O Tribunal da Relação do Porto (TRP) decidiu que o dono de um cão de raça potencialmente perigosa não é responsável pelos danos que este cause a quem se tenha introduzido no espaço vedado em que o mesmo se encontrava, depois de alertado para a presença do animal e de lhe ter sido dito que aguardasse até poder entrar no local.
O caso
Na manhã de um domingo, a cliente de uma loja de telemóveis, porque pretendia carregar um telemóvel, ao deparar-se com a loja fechada, tocou à campainha do portão da casa do gerente que ficava ao lado da loja, embora com acessos independentes.
Da varanda da casa respondeu a namorada do gerente, pedindo-lhe que aguardasse, enquanto ia abrir a entrada que dava acesso direto ao estabelecimento.

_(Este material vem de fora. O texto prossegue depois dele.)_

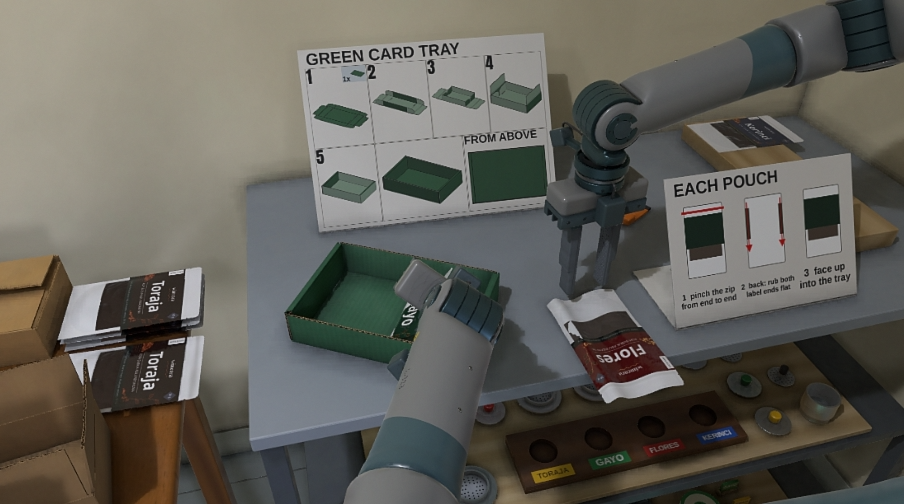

Porém, em vez de aguardar, e apesar de junto ao portão existir uma placa que alertava para a existência de um cão que guardava a casa, a cliente abriu o portão, acendendo ao pátio onde estava o cão e sendo por este atacada e mordida.
Perante os danos que sofreu, a cliente apresentou queixa-crime contra o dono do cão e exigiu o pagamento de uma indemnização.
O processo crime terminou com a absolvição do dono do cão, tendo este contestado o pedido de indemnização alegando que fora a cliente quem, indevidamente e depois de alertada para a presença do animal, abrira o portão e entrara do pátio da casa.
A ação foi julgada improcedente, decisão com a qual a cliente não se conformou e da qual recorreu para o TRP.
Apreciação do Tribunal da Relação do Porto
O TRP negou provimento ao recurso ao decidir que o dono de um cão de raça potencialmente perigosa não é responsável pelos danos que este cause a quem se tenha introduzido no espaço vedado em que o animal se encontrava, depois de alertado para a presença do mesmo e de lhe ter sido dito que aguardasse até poder entrar no local.
Diz a lei que quem no seu próprio interesse utilizar quaisquer animais responde pelos danos que eles causarem, desde que os danos resultem do perigo especial que envolve a sua utilização. Assim, estando em causa um cão classificado como animal potencialmente perigoso, utilizado no interesse do seu dono, para guarda da sua residência, pode este ser considerado responsável pelos danos que aquele cause ao atacar outras pessoas.
Porém, a presença do cão num espaço vedado e o seu ataque a alguém que aí tenha entrado, quando na entrada se assinalava a presença do animal e quando esse alguém foi instruído para aguardar, não pode ser considerado um risco especial inerente à qualidade e à detenção do animal.
Nessas circunstâncias, o dano não decorre do perigo especial resultante da sua qualidade de animal perigoso e da utilização que lhe era dada pelo dono, mas de uma circunstância provocada pela própria vítima, a quem era exigida e a quem era possível uma atuação diversa, que teria prevenido a ocorrência dos danos.
O mesmo é dizer que o dano resultou de uma atuação culposa da própria vítima, na medida em que não devia ter entrado no local até que lhe fossem dadas instruções para o fazer.
Ora, como a culpa do lesado afasta a responsabilidade objetiva do detentor do animal, não pode este ser considerado responsável pelos danos sofridos pela vítima.
Lexpoint | 13-07-2016
Nota InVerbis:
O Acórdão do TRP, pode ser consultado em texto integral nesta ligação
Proc. n.º 3673/11.5TBVFR.P1, de 14-06-2016
Relator: Rui Moreira
Sumário do Relator:
«I - A presença de um cão G… num espaço vedado e o seu ataque a alguém que aí entrou, quando na entrada se assinalava a presença do animal e quando a esse alguém foi instruído que aguardasse - o mesmo significa que não entrasse até nova instrução - não pode considerar-se um risco especial inerente à qualidade e à detenção do animal naquelas circunstâncias.
II - Neste quadro factual, o dano não decorre do perigo especial decorrente da sua qualidade de animal perigoso e da utilização que lhe era dada pelo dono, mas de uma circunstância provocada pela própria vítima, a quem era exigida e a quem era possível uma actuação diversa e que teria prevenido a ocorrência dos danos.
III - A culpa do lesado afasta a responsabilidade objectiva do detentor do animal, enunciada no art. 502º do C.C.»